My first thought about attacking this problem was using a scheduler plugin for timeseries tracking which created a periodic callback to sample a particular resource

We might try hooking into the existing SystemMonitor periodic callback which runs on the scheduler and workers

https://github.com/dask/distributed/blob/f3f4bffea0640c01fc54f49c3219cf5807d14c66/distributed/core.py#L203-L209

Would adding a new tab to the performance report which contains the "System" plot from the dashboard be a good start?

Made a quick attempt at this:

image

Pretty new to working with the dashboard so not really sure how to set the start time to when the performance report was called.

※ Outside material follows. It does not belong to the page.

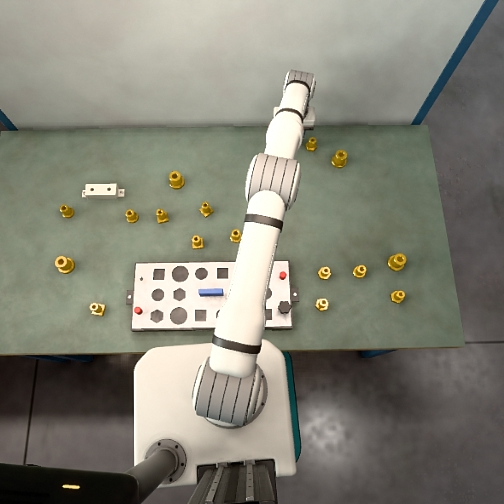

I think a time series could also be a useful means of live tracking for GPU memory/utilization, but for cases where a large amount of workers makes a plot like this unreadable or where we are only interested in aggregated stats like mean or max usage, would something like the dashboard's "Workers" tab make sense? It could contain a sortable view of these aggregations and, if possible, some info about the operations associated with them (e.g. what operation was a worker running when it was at peak memory usage).

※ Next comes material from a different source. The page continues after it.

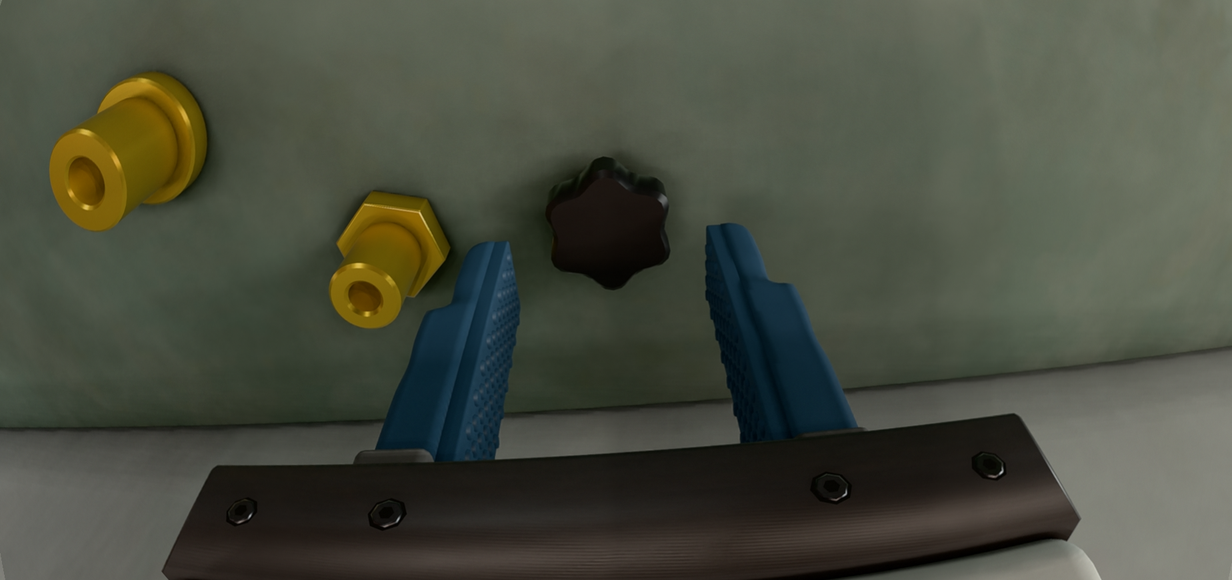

Opened up a PR #4561 for this.

While #4561 is being reviewed, I've been working on adding aggregated stats to the worker tab in their own table:

image

Though it works fine, I'm not sure if this is the best way to showcase these stats; the table being separate from the "live" metrics makes it harder to parse, and it's pretty crowded with only 2 of the 3 relevant stats we were considering.

Regardless, this info would probably be useful within the context of a performance report, so I'll open up a PR for that.

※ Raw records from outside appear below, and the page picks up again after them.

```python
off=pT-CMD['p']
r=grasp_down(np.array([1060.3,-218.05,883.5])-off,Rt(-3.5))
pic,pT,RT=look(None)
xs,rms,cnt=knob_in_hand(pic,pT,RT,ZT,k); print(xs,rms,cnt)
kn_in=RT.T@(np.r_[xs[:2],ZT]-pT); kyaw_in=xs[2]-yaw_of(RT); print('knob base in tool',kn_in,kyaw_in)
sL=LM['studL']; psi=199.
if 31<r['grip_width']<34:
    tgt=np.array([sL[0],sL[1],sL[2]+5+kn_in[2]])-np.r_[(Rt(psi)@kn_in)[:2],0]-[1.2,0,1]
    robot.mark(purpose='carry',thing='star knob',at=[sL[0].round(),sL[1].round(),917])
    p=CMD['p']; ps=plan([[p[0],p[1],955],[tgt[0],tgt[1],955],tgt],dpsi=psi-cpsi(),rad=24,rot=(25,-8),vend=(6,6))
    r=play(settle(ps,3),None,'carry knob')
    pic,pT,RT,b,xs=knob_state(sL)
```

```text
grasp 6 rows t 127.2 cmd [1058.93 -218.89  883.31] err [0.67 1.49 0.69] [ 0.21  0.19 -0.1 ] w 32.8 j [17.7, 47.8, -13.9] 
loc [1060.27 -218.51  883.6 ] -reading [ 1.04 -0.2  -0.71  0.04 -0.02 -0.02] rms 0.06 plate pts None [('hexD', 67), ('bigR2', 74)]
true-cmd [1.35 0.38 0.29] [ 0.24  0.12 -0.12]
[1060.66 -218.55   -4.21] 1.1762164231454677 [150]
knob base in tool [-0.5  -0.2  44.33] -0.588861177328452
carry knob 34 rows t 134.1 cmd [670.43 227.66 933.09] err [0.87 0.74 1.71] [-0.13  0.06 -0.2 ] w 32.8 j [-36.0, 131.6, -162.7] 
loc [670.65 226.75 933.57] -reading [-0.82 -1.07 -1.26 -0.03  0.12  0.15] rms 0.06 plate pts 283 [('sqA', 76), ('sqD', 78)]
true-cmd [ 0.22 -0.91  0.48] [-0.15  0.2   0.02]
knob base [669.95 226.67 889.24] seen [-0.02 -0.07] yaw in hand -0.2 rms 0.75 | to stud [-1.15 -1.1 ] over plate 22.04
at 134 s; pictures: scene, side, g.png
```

Opened up a PR for this #4614

Currently working on what I initially suggested, a time series view of the GPU memory/utilization:

image

While this works fine in the dashboard, it's limited because data points must be collected within the component themselves (the workers only contain metrics for one fixed point in time); this means that whenever this page is reloaded, the plot resets. It also means that putting something like this in the perf report would only be possible if the associated dashboard component is loaded when the perf report is started; otherwise, data collection would only start after the profiled operation is completed.

I think per-worker monitors (similar to the scheduler's SystemMonitor) keeping a backlog of worker metrics could be a good solution for this.

EDIT:

The workers do actually have this monitoring happening, though it is only accessible through the worker object itself - is there any way we could expose these monitors to the scheduler so they could be used for dashboard components?

I opened up an issue relating to my question on the worker monitors - #4630.

I think that if we had the worker system monitors readily accessible from the scheduler object, along with some additions to the system monitor itself to track GPU resources if they're available, we could pretty easily put together something like the System plot for the workers (with optional plots of GPU memory/utilization).

Then, the issue could be simplified to how we want to show aggregated stats - as something integrated in the plots (like a label or hover tool), or a standalone table.